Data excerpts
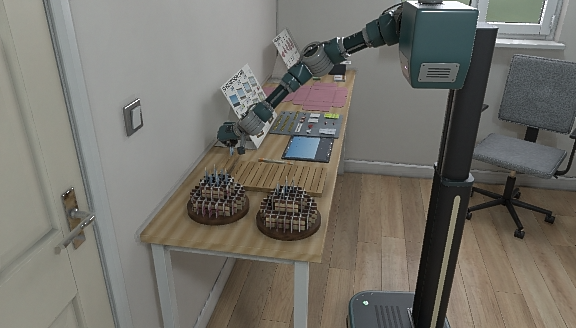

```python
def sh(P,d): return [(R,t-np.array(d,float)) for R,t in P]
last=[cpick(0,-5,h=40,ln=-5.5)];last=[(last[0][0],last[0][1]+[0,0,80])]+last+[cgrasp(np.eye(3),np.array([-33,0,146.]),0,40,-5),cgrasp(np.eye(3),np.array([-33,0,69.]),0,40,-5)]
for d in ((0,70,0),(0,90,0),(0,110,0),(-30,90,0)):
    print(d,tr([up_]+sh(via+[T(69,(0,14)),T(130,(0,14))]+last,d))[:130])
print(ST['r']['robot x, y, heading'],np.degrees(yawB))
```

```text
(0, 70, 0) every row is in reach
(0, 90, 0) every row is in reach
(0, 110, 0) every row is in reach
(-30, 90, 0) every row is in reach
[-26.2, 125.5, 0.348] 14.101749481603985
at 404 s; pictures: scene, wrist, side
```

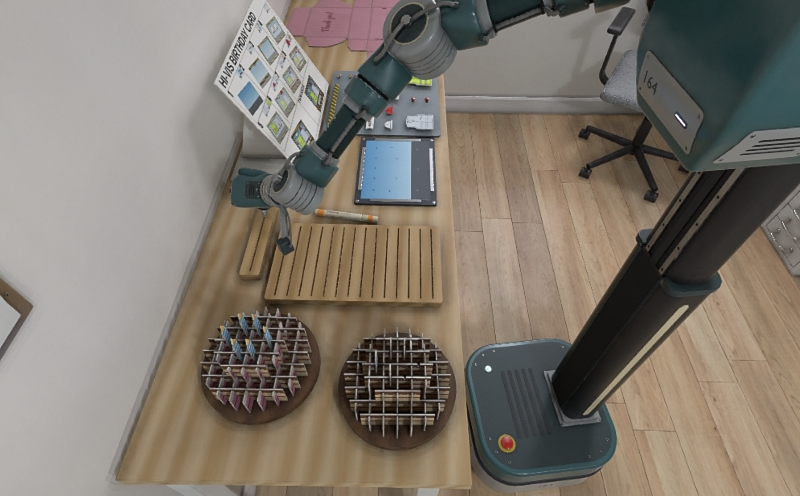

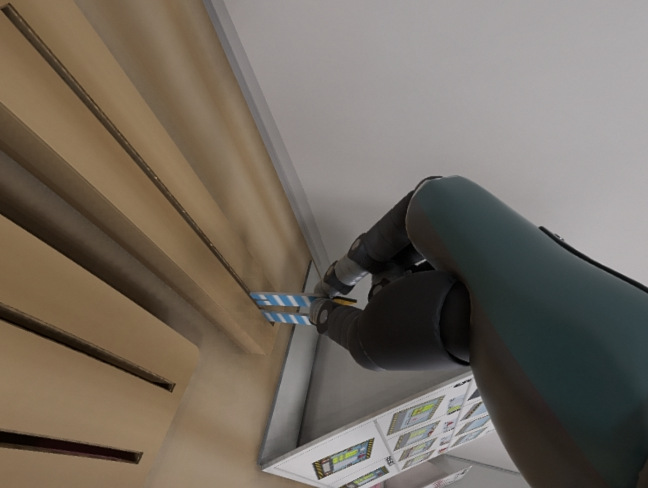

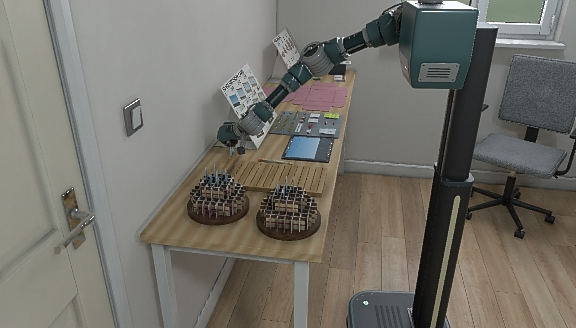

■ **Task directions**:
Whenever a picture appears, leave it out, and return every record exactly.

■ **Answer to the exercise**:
```python
def sh(P,d): return [(R,t-np.array(d,float)) for R,t in P]
last=[cpick(0,-5,h=40,ln=-5.5)];last=[(last[0][0],last[0][1]+[0,0,80])]+last+[cgrasp(np.eye(3),np.array([-33,0,146.]),0,40,-5),cgrasp(np.eye(3),np.array([-33,0,69.]),0,40,-5)]
for d in ((0,70,0),(0,90,0),(0,110,0),(-30,90,0)):
    print(d,tr([up_]+sh(via+[T(69,(0,14)),T(130,(0,14))]+last,d))[:130])
print(ST['r']['robot x, y, heading'],np.degrees(yawB))
```

```text
(0, 70, 0) every row is in reach
(0, 90, 0) every row is in reach
(0, 110, 0) every row is in reach
(-30, 90, 0) every row is in reach
[-26.2, 125.5, 0.348] 14.101749481603985
at 404 s; pictures: scene, wrist, side
```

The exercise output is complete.